Although the challenge of rescuing the Chilean miners was enormously complicated and challenging, there was a linear, technocratic process for solving them. The mission was clear – get the miners out – and ultimately, we knew whether or not the problem had been solved. In this example, however difficult it was, the leader is effectively a manager ensuring the information is available to understand the problem and to engage the right process and team to solve it (Grint 2010). This is management as “science” and this kind of complicated challenge is what some people call a “tame” problem (Rittel & Webber, 1973).

The kind of challenges VSO face as an organisation are quite different and are sometimes called “wicked” problems. They are complex as opposed to merely complicated. Our challenge as an organisation is to move away from any pretence that the challenge we face is a “tame” one with a simple, technocratic solution.

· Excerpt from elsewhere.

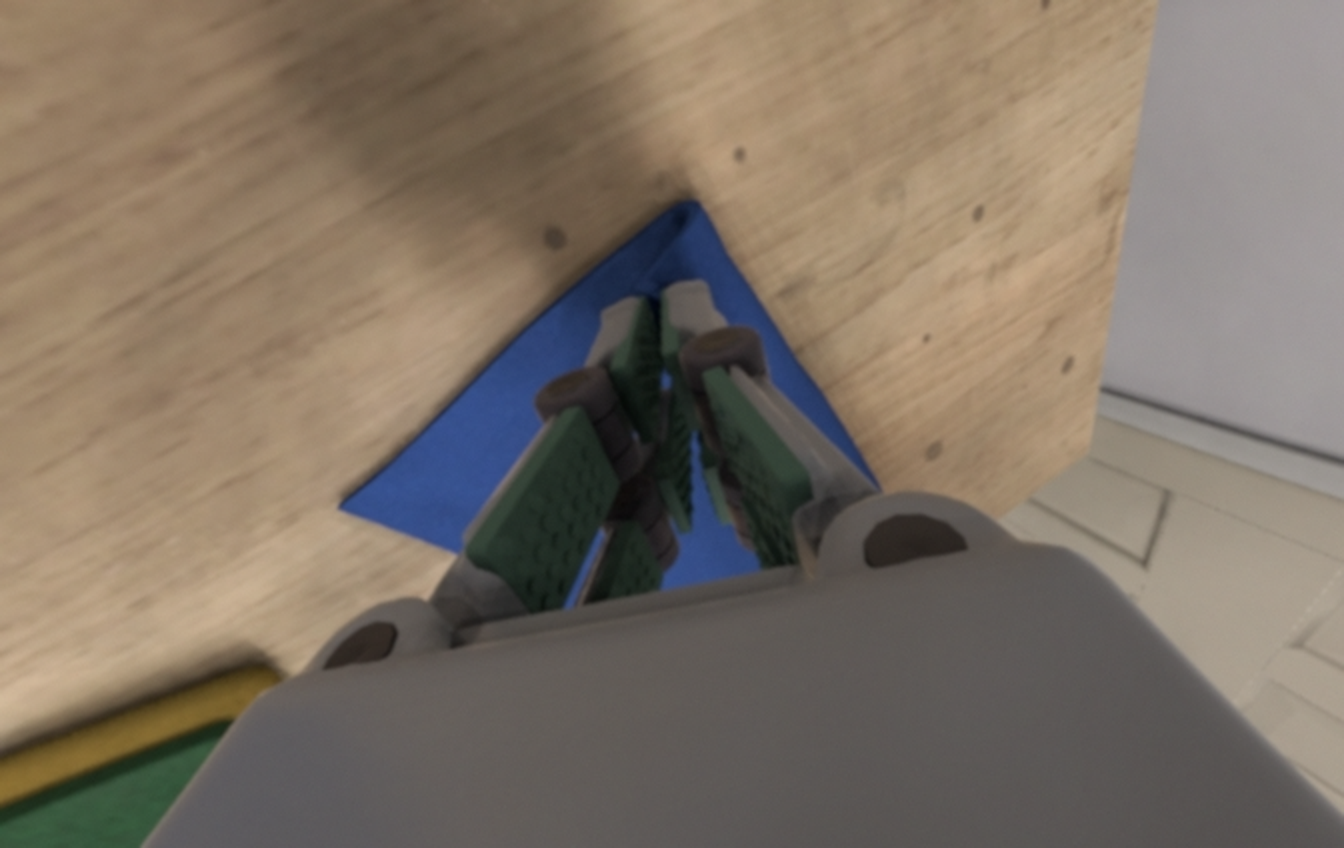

Similarly, when a leader proposes a simple solution to a “wicked” problem this might appear useful, giving people the certainty they crave. We see this in our politics today. Yet we know that “success” as we commonly understand it will always be elusive as far as “wicked” problems are concerned. A different approach is needed if we are not to destroy the faith of those we lead.

Engaging the entire brain

This is why distributed leadership is such an important concept at VSO. Distributed leadership seeks to maximise organisational performance in conditions of complexity. It seeks to engage the whole organisation in adapting to the reality of the world as we build our understanding of it, rather than the world as we thought it was. It does that by drawing in the combined insight of the organisation – engaging the organisational “brain”.

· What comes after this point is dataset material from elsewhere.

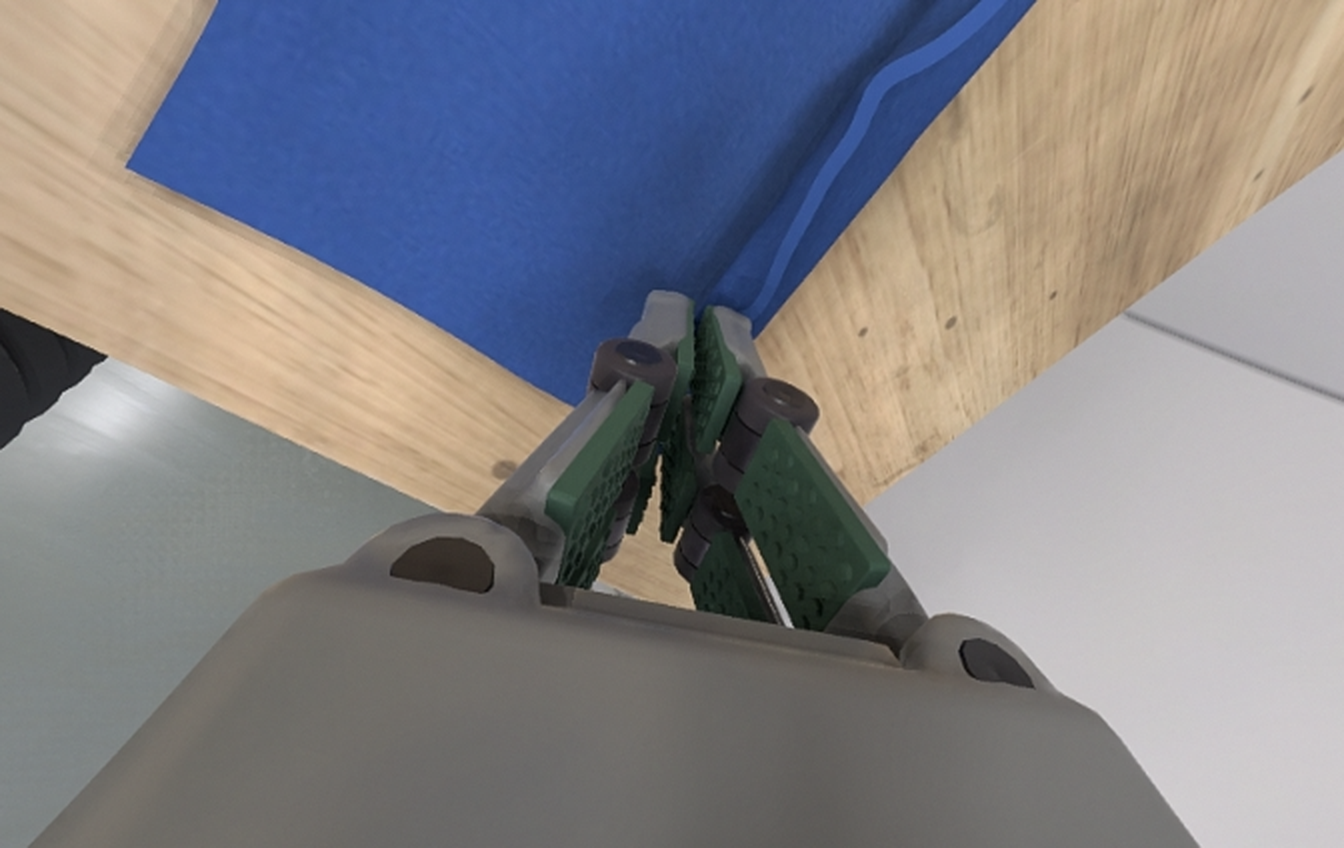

A group of community volunteers sit and listen to a woman speaking
VSO/Peter Caton
Community volunteers from VSO partner organization, Associacao Kurera-Wana.

Distributed leadership recognises that leadership is any activity tied to the core work of the organisation that influences the motivation, knowledge, or practice of other members of the organisation. Leadership comes from engaging in these activities rather than just a formal position. This means everyone is a leader in certain circumstances, whatever their job title or place in the organisational hierarchy.

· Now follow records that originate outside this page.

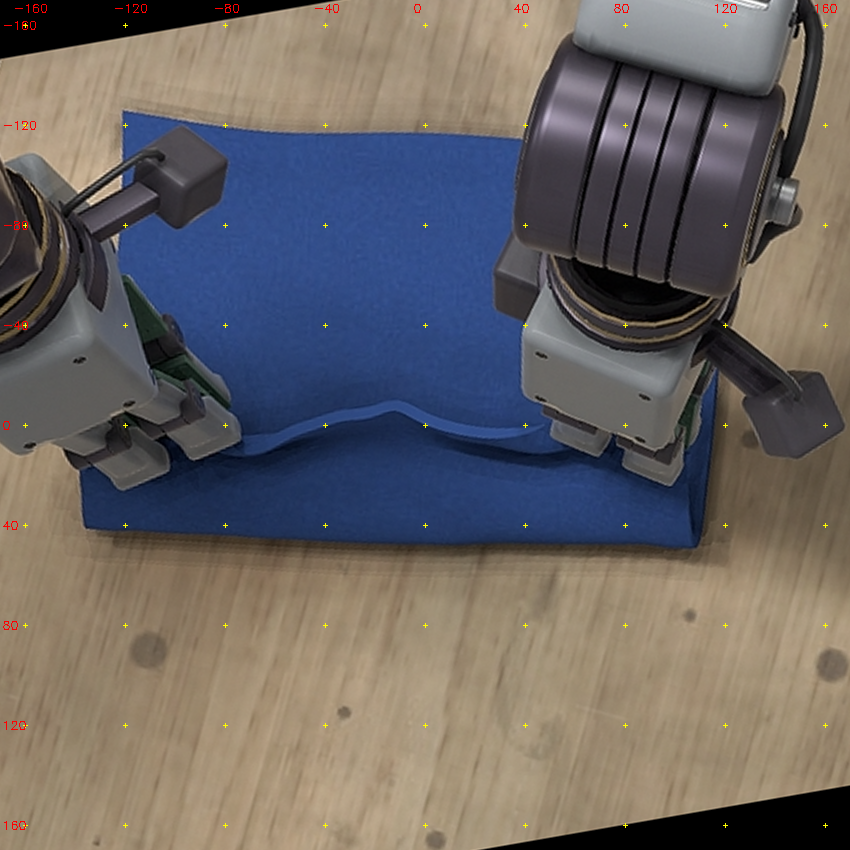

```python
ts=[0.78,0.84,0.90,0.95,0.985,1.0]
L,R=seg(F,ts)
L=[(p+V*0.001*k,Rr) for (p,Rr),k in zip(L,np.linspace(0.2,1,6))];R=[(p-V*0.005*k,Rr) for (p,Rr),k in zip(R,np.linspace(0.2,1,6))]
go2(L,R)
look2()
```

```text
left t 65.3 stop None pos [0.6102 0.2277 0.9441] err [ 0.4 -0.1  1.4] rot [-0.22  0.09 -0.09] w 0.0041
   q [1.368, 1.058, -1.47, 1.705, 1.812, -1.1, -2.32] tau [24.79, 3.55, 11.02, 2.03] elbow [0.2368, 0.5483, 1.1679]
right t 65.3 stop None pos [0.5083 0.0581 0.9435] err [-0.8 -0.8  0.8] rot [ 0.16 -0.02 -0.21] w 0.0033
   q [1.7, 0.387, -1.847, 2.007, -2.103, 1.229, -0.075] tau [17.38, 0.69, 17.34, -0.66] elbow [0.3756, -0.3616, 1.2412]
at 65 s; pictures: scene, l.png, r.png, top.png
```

There is sometimes confusion about distributed leadership because people imagine it is management by consensus, or committee, or that because everyone might be a leader no-one is actually taking decisions. But the opposite is true. When it works well, distributed leadership is much more hard-nosed and faster-paced. But doing it well entails discipline.

Principles of distributed leadership

There are three key principles to delivering distributed leadership effectively: clarity, autonomy and accountability. They are highly interrelated.

In a distributed leadership approach clarity over the strategic framework or organisational intent is crucial. This lays out the terrain in which the organisation is operating.

Within this framework, people across the organisation need to have the autonomy to make decisions in their areas of responsibility.

Finally, they need to be held to account for performance against decisions taken. This last principle is fundamental to building the trust required for autonomy to be sustained. Sometimes the term “earned autonomy” is used because autonomy is earned & trust built, by being held to account for performance against decisions taken.

Across all of this, organisations need to invest in the tools and the capacity of their people to lead. These include time, resources and most importantly, accompaniment and coaching.

Ultimately, surviving and thriving in conditions of complexity is dependent on the quality of the relationships across our organisation. The better we are at connecting to build confidence, capacity and trust, the better able we are to understand our world and to make effective and timely decisions in response.